Anche per questo si avverte con chiarezza il senso della regia di Carsen. Quei cambiamenti sociali che Shakespeare avvertiva e registrava nella sua commedia sono ben immaginabili nell'Inghilterra del 1950, dove la borghesia in ascesa si serviva di elementi immediatamente riconoscibili per denotare ricchezza: abbigliamento, gioielli, arredo casalingo, tutte cose volgarotte. Invece la storica nobiltà guardava ancora al passato, convinta che da questo nascesse la legittimazione per una superiorità sociale: un decadentismo che si riflette, anche in questo caso, negli arredi facoltosi ma consunti e nell'abbigliamento di gusto ma datato (nel finale Falstaff si lamenta che “ogni sorta di gente dozzinale mi beffa e se ne gloria”). A ciò però si aggiunga una naturale umanità e una sincera delicatezza che Falstaff rivela, in contrapposizione al Ford “nuovo ricco” che si traveste da Elvis Presley e ha le movenze del coatto di Carlo Verdone (splendidi e azzeccati i costumi di Brigitte Reiffenstuel).
Carsen cura ogni aspetto della recitazione, comprese le controscene. Lo spettacolo funziona benissimo proprio perché il regista definisce perfettamente i personaggi e i loro caratteri e rende concrete e giuste le azioni che essi fanno. Si è particolarmente apprezzato questo plasmare a tutto tondo ogni personaggio, provvisto di autonoma fisionomia e posto in relazione con gli altri in modo credibile secondo il libretto, mostrando in ciascuno una progressione psicologica.
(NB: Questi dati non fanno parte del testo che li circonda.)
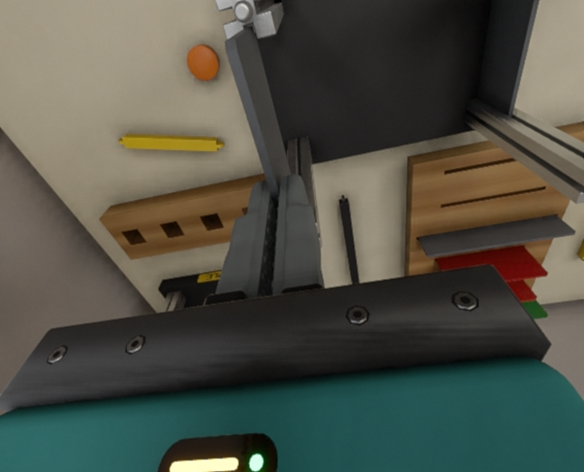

Il meccanismo di commedia musicale è perfetto e, quando si vuole ottenere un effetto accentuato, si isola una scena per un momento con un gioco di luci pensato dallo stesso regista insieme a Peter Van Praet. Si sorride ma non si ride mai apertamente, come nello spirito di questa opera. È sempre presente un retrogusto di malinconia per il tempo passato, inteso sia come storia collettiva che come vita individuale. Tanto che nel finale si accendono le luci in platea e i cantanti hanno gli indici puntati verso gli spettatori intonando “tutti gabbati” per poi sedersi a tavola a pranzare, incuranti degli spettatori, dopo una sfilata sui tavoli. Ma sarà davvero tutto uno scherzo?
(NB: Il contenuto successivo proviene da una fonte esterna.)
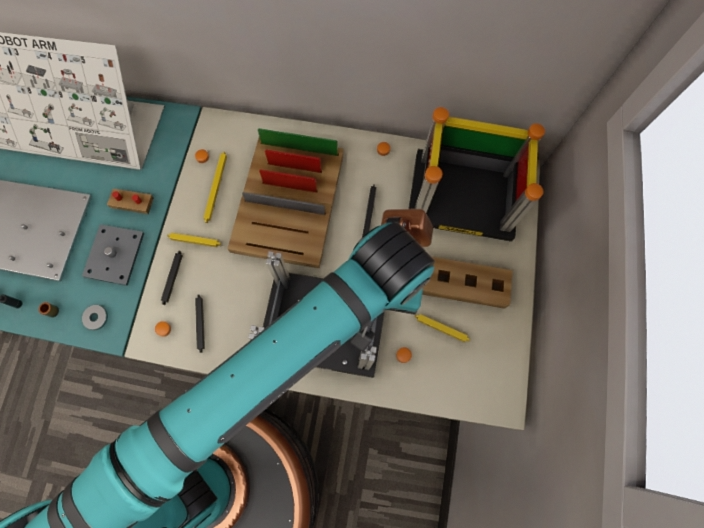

Daniel Harding ha gesto nobile, preciso e misurato e imprime all'orchestra una dinamica vivace e cesellata nelle sfumature di suono e nell'amalgama strumentale. Il direttore garantisce fluidità, morbidezza e briosità senza tralasciare i colori. Si è particolarmente apprezzata la cura del particolare strumentale e la ricerca dei tempi per incrementare le sfaccettature teatrali anziché per mera esibizione, segno di condivisione di intenti con il regista. Infatti le dinamiche portano a un fraseggio orchestrale pulsante, che fa procedere la narrazione con vivacità e illumina i risvolti psicologici dei personaggi.
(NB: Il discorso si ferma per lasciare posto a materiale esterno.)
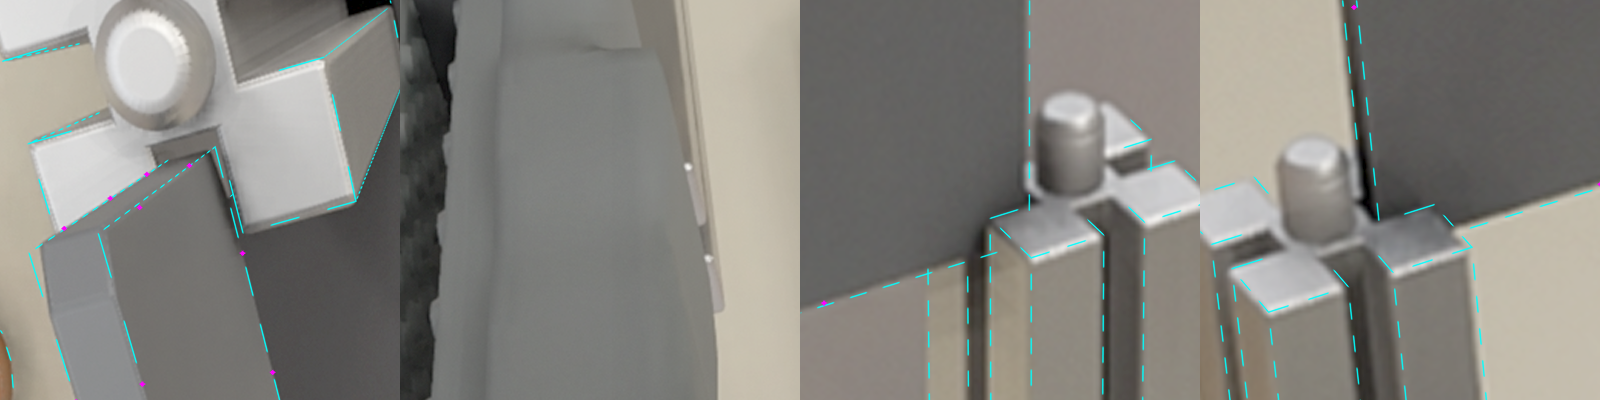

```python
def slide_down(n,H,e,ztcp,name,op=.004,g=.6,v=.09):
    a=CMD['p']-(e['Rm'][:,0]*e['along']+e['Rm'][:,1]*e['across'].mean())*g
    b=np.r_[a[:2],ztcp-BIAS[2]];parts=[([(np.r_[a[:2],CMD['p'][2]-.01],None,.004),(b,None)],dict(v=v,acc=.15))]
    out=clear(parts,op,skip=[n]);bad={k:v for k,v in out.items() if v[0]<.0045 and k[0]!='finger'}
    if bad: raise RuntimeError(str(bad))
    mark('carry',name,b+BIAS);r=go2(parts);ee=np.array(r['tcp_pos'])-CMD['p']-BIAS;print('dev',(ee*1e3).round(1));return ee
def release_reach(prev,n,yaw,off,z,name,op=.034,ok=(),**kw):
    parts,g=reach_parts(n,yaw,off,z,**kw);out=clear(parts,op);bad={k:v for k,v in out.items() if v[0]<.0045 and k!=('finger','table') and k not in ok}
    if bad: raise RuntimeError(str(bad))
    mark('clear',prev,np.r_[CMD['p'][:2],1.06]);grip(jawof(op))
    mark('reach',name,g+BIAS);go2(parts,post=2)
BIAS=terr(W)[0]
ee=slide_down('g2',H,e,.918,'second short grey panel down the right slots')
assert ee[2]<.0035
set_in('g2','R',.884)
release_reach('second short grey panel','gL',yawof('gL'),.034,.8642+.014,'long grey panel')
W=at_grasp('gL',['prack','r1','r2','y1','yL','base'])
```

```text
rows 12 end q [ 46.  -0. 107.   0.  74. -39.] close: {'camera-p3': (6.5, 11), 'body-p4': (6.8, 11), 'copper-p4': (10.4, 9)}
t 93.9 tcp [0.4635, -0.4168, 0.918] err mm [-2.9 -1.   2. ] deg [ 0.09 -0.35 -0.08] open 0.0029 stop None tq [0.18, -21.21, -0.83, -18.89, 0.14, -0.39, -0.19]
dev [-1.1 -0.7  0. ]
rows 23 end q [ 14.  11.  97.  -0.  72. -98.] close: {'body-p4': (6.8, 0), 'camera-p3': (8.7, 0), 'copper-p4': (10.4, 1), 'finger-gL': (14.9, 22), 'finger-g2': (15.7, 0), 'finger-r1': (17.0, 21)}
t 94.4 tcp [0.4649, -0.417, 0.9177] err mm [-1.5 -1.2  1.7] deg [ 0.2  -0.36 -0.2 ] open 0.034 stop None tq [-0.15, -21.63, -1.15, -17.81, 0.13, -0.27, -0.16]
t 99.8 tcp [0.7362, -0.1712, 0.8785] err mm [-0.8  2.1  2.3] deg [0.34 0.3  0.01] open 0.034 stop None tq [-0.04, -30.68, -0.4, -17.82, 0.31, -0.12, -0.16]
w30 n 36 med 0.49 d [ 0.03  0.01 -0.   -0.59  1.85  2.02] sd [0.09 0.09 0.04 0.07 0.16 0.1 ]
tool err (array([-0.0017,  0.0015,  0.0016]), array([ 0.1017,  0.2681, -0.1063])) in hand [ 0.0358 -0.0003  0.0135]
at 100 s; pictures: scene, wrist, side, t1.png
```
Ambrogio Maestri è il Falstaff di questi tempi, una rara fusione di cantante e personaggio che lo rende un perfetto Sir squattrinato, maestoso nel fisico e nella voce ma capace di rendere ogni sfumatura e ogni piega espressiva. Massimo Cavalletti ha sostituito l'indisposto Fabio Capitanucci e conferma di avere voce bella e omogenea, accompagnata da un'attorialità calzante nel ritratto del borghese arricchito (nel primo atto Falstaff descrive Ford come “un gran borghese”), uomo piacente e vigoroso. Il Fenton di Francesco Demuro fa il cameriere nell'albergo, per questo Ford non lo vuole come genero e resta insensibile ai sentimenti della figlia a cui impone il matrimonio col dottore come ascesa sociale. Carmen Giannattasio sostiene generosamente tutte le recite nel ruolo di Alice Ford, sostituendo l'annunciata Barbara Frittoli; il soprano ha voce di bel timbro e canta senza difficoltà e con sensuale efficacia la parte della borghesissima signora che pranza con le amiche nel lussuoso ristorante del Grand hotel, indossa un prezioso cappotto di visone ma cucina personalmente a casa. Vocalmente sontuosa, attorialmente brillante: sarà difficile dimenticare la Mrs. Quickly di Daniela Barcellona dagli improponibili cappelli fiorati, dalla salottiera malizia e dalla ingombrante presenza (fa scappare tutti dal club dell'hotel durante il suo duetto con Falstaff). Irina Lungu è una graziosa Nannetta un poco forzata nell'acuto. Laura Polverelli è una Meg Page precisa, ma risulta la meno in vista del quartetto femminile. Completano bene il cast, nel ruolo di due inguaribili e simpatici ladri-borseggiatori, Riccardo Botta (Bardolfo) e Alessandro Guerzoni (Pistola). Con loro Carlo Bosi (Dott. Cajus) e il coro perfettamente preparato da Bruno Casoni.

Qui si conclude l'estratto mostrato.